Y el manchón de aceite coreano se fue extendiendo lentamente a casi todas las tecnológicas, que sufrieron en Wall Street en el mismo sentido, con una gran preocupación sobre el ROI (relación inversión y ganancia, o retorno), al punto que el grueso conflicto de Medio Oriente que tiene grogui a Donald Trump es mirado con atención, pero en un plano secundario.
Frente a esto, como el petróleo sigue alto y complicando a las economías de todo el mundo, las tasas largas de EE.UU. siguen firmes: se pagó 4% anual a 1 año de plazo, 4,3% anual a 5 años, 4,6% anual a 10 años y 5,1% anual a 30 años. Y, con eso, en el exterior, el dólar subió 0,5% en Brasil y contra la libra, 0,4% en Suiza, 0,2% contra el euro y el mexicano y 0,1% en China y Japón, pero bajó 0,1% en Chile.
Y en el mercado cambiario local el equipo económico dice que "flota", pero en realidad esta palabra tiene una complicada magia detrás, con una venta de bonos dolar linked que crece y con operaciones de dólar futuro que se vuelven a multiplicar.
Sea como fuere, a los ojos de la gente, el blue bajo, al tiempo que los oficiales y financieros estuvieron mixtos. Con el dólar oficial a $ 1495,93, el BCRA compró US$ 230 M en el mercado local, pero al final del día la autoridad monetaria perdió reservas por US$ 62 M.
Como resultado de este momento, y sin que nadie pueda saber qué clima reinará en el mercado después de la final del domingo, el dólar oficial bajó $ 1,68 hasta $ 1495,93, el dólar blue bajó $ 5 hasta $ 1525, el dólar senebi subió $ 1,02 hasta $ 1501, el dólar mep bajó 2 centavos hasta $ 1514,27 y el contado con liqui subió $ 2,07 hasta $ 1569,20. Mientras que la brecha entre el oficial y el blue fue del 2% y la brecha entre el ccl y el mayorista fue del 6%.
Esto se dio, además con un día tranquilo en los bancos, aunque con un centenar de protestas en las redes, sobre todo contra bancos grandes, ya que intentaban realizar operaciones dólar mep, y las pantallas marcaban error, sistemáticamente, a toda hora, durante todo el día. Con eso, hubo tasas quietas en plazos fijos: por plata chica se siguió pagando 19,4% anual (16% en bancos grandes y 23% en bancos chicos) y por plata grande siguió al 25,1%.
Como adicional, estuvo el resultado de la licitación revancha del nuevo bono Bonar 2029, en una operación en la que hubo ofertas por US$ 260 M y finalmente se colocaron AO29 por US$ 150 M, al 8,29% anual. Detrás de eso, con buen volumen, los bonos argentinos tuvieron una leve baja, por lo que el riesgo país subió 6 unidades hasta 410 puntos básicos, en el nivel techo de este mes de julio.

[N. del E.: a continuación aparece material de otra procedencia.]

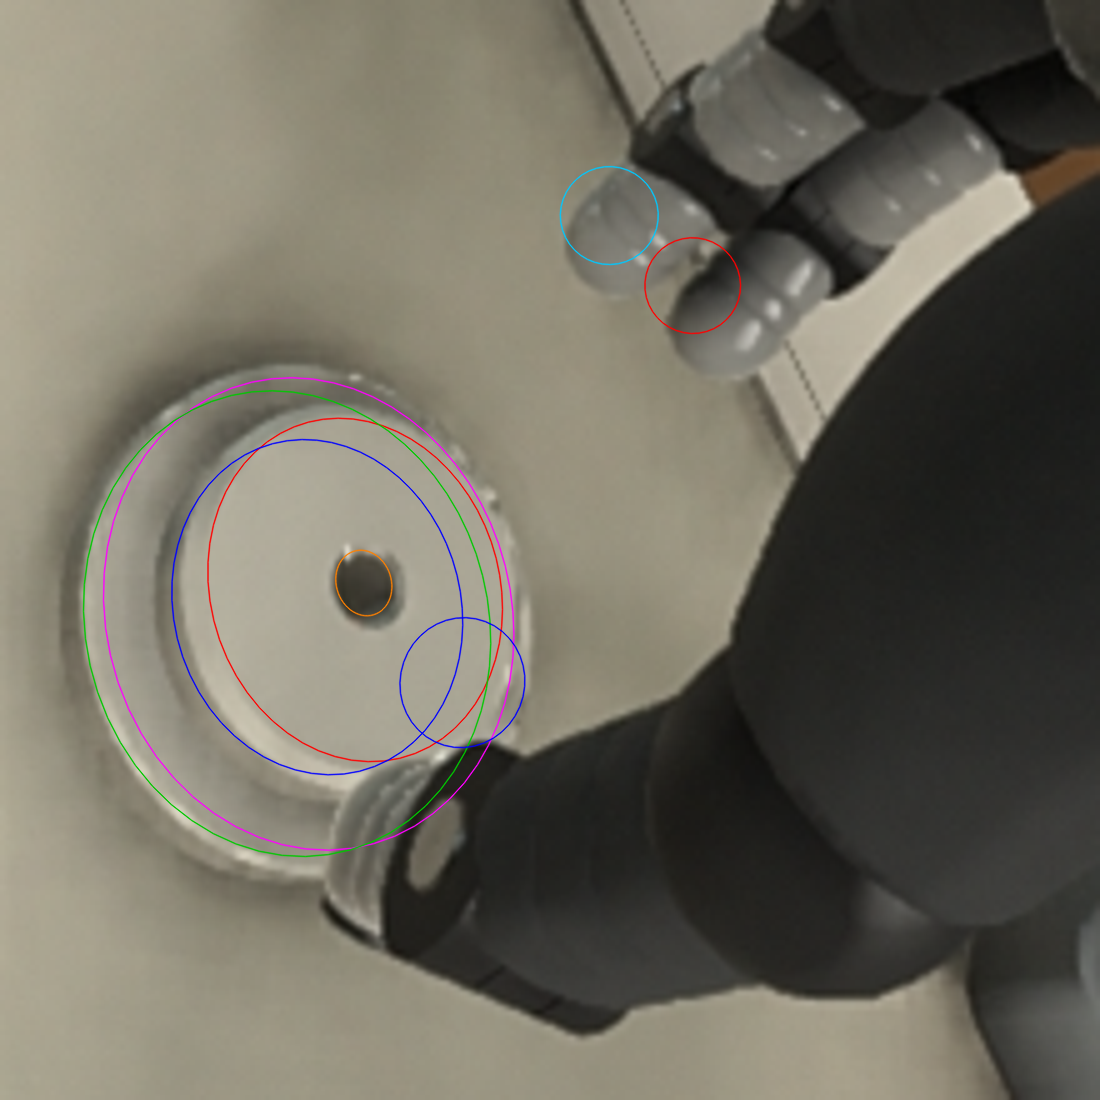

En papeles privados, detonados desde la mecha de Samsung, hubo rueda en rojo en la Bolsa de Nueva York, ya que el Dow cedió 0,2%, el S&P bajó 0,5% y el Nasdaq perdió 1,5%. En tanto que la Bolsa de San Pablo bajó 1,2% y la Bolsa de México cedió 0,1%.
Pero el peor de los resultados se dio en el mercado bursátil local. Con $ 55.778 M operados en acciones y $ 198.842 M en cedears, la Bolsa de Buenos Aires cayó 3,2%. En tanto que las ADR argentinas en NY mostraron una baja en bloque del 2 al 6% para Supervielle, Macro, BBVA, TGS, Galicia, Edenor, Central Puerto, YPF, Telecom, Loma Negra y Pampa E.
Finalmente, en commodities, hubo una baja del 0,8% para el petróleo. Se anotó un desplome para los metales preciosos. Los metales básicos actuaron sostenidos. En Chicago hubo un descenso para todos los granos, especialmente para el trigo. En Rosario solo se salvó la soja, y hubo fuerte derrape para el trigo y el girasol, y baja consistente para el maíz. Y, por último, no se salvaron ni las criptomonedas: el bitcoin bajó 1,1%, con debilidad aún mayor para el resto de los valores de ese panel.